On Wednesday, Director of National Intelligence Dennis Blair admitted that “government agencies may kill U.S. citizens abroad who are involved in terrorist activities if they are ‘taking action that threatens Americans,'” and that they “follow a set of defined policy and legal procedures” in doing so. “If that direct action, we think that direct action will involve killing an American, we get specific permission to do that,” Blair said.
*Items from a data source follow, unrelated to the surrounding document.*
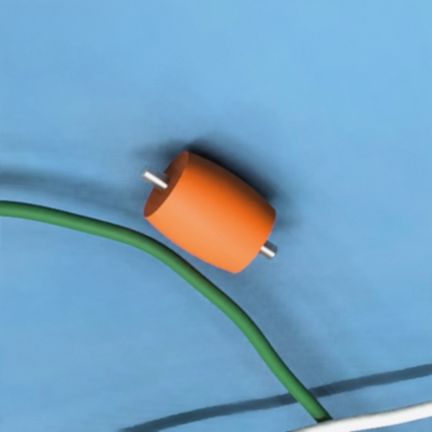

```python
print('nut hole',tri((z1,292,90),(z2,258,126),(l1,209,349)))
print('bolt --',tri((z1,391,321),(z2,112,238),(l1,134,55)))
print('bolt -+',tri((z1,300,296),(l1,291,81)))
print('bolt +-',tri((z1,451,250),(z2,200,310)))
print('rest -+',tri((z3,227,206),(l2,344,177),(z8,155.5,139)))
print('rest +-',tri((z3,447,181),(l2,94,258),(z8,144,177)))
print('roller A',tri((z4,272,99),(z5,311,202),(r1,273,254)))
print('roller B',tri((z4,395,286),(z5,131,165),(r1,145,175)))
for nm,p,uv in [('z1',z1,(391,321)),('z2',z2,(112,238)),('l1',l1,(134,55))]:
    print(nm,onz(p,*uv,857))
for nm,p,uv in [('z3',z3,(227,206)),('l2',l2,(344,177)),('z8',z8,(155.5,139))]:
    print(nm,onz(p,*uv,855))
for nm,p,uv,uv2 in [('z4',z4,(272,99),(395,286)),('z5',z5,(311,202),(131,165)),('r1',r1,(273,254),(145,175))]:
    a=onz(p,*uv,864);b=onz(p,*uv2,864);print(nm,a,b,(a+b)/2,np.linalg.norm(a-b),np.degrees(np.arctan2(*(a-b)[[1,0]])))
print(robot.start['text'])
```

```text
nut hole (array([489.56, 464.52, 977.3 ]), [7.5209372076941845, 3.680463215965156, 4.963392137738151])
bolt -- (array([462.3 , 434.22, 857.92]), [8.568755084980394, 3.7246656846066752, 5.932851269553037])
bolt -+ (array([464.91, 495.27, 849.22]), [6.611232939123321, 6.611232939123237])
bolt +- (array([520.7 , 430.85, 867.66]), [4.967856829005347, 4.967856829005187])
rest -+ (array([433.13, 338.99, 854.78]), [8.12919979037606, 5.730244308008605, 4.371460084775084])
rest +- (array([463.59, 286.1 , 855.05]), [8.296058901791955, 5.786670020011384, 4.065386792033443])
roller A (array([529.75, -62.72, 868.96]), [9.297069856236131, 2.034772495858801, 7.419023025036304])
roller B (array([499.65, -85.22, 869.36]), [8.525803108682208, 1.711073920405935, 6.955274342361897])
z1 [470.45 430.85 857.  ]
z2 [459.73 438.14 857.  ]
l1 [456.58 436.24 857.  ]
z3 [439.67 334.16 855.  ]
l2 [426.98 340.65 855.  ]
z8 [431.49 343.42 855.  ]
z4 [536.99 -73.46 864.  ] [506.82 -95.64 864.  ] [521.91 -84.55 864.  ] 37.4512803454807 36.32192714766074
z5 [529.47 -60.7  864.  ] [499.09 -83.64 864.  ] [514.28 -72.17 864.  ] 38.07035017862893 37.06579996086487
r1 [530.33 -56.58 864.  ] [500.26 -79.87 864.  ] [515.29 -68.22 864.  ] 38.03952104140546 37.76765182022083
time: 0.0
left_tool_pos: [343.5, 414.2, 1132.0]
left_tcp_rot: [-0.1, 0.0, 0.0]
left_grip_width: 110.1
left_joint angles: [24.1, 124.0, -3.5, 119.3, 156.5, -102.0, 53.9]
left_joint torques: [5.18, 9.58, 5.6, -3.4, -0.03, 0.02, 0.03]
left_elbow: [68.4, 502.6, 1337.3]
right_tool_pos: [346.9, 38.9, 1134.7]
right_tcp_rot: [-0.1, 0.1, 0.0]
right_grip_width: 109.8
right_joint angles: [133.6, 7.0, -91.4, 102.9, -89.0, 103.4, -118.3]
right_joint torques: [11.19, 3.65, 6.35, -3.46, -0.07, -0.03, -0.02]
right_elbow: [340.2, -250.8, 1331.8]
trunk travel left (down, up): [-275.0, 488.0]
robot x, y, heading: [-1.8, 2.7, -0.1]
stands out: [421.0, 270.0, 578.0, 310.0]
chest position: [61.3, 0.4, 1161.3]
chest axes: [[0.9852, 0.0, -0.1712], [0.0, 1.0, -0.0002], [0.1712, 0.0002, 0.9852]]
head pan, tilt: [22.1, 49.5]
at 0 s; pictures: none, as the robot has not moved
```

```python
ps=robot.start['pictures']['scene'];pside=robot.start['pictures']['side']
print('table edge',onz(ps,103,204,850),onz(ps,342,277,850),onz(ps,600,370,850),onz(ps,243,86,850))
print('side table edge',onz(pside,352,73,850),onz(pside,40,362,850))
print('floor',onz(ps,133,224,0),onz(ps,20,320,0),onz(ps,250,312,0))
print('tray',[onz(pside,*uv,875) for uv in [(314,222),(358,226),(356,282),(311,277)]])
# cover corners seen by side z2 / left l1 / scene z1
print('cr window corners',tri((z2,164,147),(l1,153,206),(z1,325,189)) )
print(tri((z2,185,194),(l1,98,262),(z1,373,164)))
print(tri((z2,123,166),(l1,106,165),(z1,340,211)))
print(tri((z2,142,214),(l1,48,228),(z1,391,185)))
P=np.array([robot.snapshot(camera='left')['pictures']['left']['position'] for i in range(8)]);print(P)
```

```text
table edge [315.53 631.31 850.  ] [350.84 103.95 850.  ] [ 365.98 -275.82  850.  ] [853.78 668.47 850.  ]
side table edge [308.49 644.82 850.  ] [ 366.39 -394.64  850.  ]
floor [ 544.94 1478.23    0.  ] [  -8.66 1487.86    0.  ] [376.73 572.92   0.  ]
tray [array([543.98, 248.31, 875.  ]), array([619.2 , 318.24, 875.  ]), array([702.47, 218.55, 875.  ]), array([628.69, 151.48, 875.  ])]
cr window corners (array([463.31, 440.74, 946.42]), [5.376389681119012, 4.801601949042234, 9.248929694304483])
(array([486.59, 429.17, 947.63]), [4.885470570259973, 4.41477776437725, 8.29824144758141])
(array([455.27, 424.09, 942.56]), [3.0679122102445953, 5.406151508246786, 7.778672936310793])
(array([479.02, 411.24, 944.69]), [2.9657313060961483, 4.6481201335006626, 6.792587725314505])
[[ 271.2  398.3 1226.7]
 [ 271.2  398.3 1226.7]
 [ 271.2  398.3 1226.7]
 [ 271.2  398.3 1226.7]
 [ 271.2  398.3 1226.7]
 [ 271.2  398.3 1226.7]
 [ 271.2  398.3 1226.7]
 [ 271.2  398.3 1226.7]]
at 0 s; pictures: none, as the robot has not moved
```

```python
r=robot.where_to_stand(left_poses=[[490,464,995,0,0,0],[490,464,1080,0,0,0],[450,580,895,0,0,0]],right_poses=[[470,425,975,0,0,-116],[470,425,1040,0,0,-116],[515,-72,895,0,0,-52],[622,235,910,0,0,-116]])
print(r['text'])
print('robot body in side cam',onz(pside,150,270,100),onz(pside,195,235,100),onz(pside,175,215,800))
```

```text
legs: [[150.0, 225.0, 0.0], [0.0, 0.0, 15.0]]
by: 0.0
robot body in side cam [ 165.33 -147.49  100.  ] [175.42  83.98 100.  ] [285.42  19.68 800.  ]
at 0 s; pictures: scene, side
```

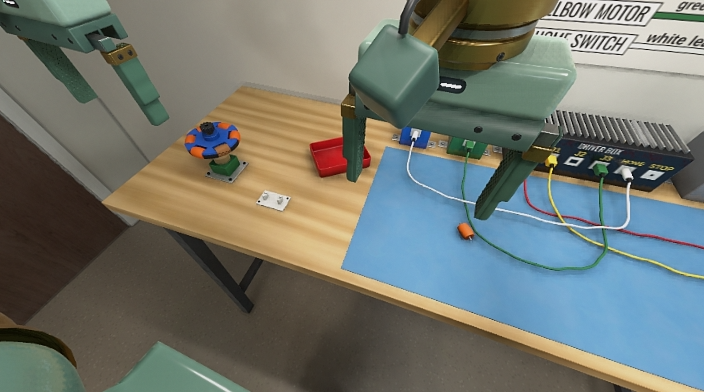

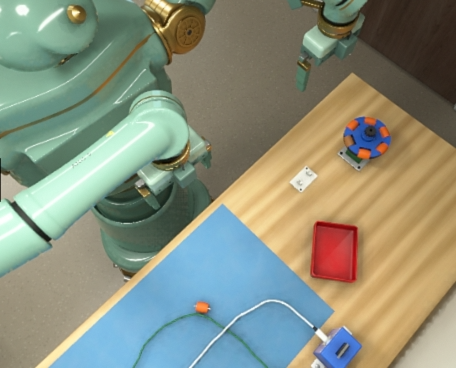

Of course, the Constitution does not give government the authority to assassinate American citizens outside of a battlefield context based on simple suspicion that they’ve committed a crime — or worse, the mere belief that they are dangerous, as Glenn Greenwald has pointed out. The ACLU has released two scathing statements, one from Staff Attorney Ben Wizner:
It is alarming to hear that the Obama administration is asserting that the president can authorize the assassination of Americans abroad, even if they are far from any battlefield and may have never taken up arms against the U.S., but have only been deemed to constitute an unspecified ‘threat.’ This is the most recent consequence of a troublingly overbroad interpretation of Congress’s 2001 Authorization for the Use of Military Force. This sweeping interpretation envisions a war that knows no borders or definable time limits and targets an enemy that the government has refused to define in public. This policy is particularly troubling since it targets U.S. citizens, who retain their constitutional right to due process even when abroad.
And one from Legal Fellow Jonathan Manes:
The American people have a right to know more about a policy that grants the president the unilateral authority to approve the killing of U.S. citizens. It is essential that more information be made available about who can be targeted for killing, who makes these decisions and on the basis of how much evidence, and whether lethal force can be used if arrest or capture are possible or have not been attempted. … [This policy] appears to allow for the deliberate targeted killing of American citizens far away from any active hostilities, as long as the executive branch determines unilaterally that they meet a secret definition of who the enemy is.
It seems highly likely to me that this authority is probably based on advice from the Office of Legal Counsel, which is generally the first line of defense against unconstitutional overreach from the executive branch. During the Bush administration, it rubber-stamped all kinds of lawless behavior, including torture. Was this policy approved during the prior administration, or has nothing changed?
I just want to add one more thing for those inclined to dismiss this kind of unilateral power as insignificant because it’s aimed at “the bad guys.” The majority of the detainees currently at Guantanamo are being cleared for release — not trial, not further indefinite detention. More than 800 people have been held at Guantanamo, and even if the administration’s claimed 20 percent “recidivism” rate is accurate (it more than likely isn’t), the vast majority of those once deemed “the worst of the worst” were mistakes.
Republicans seem to have accepted in principle the unrestrained use of state violence against any target the executive branch unilaterally deems legitimate, and the left is beginning to acquiesce to a level of presidential power that under Bush they would have deemed a threat to the Republic. My fear is that, if the left is co-opted into believing in John Yoo‘s vision of an imperial presidency as presented by Barack Obama, there will be little public support for scrutinizing this kind of use of executive power. Most of us will simply accept this as the new normal.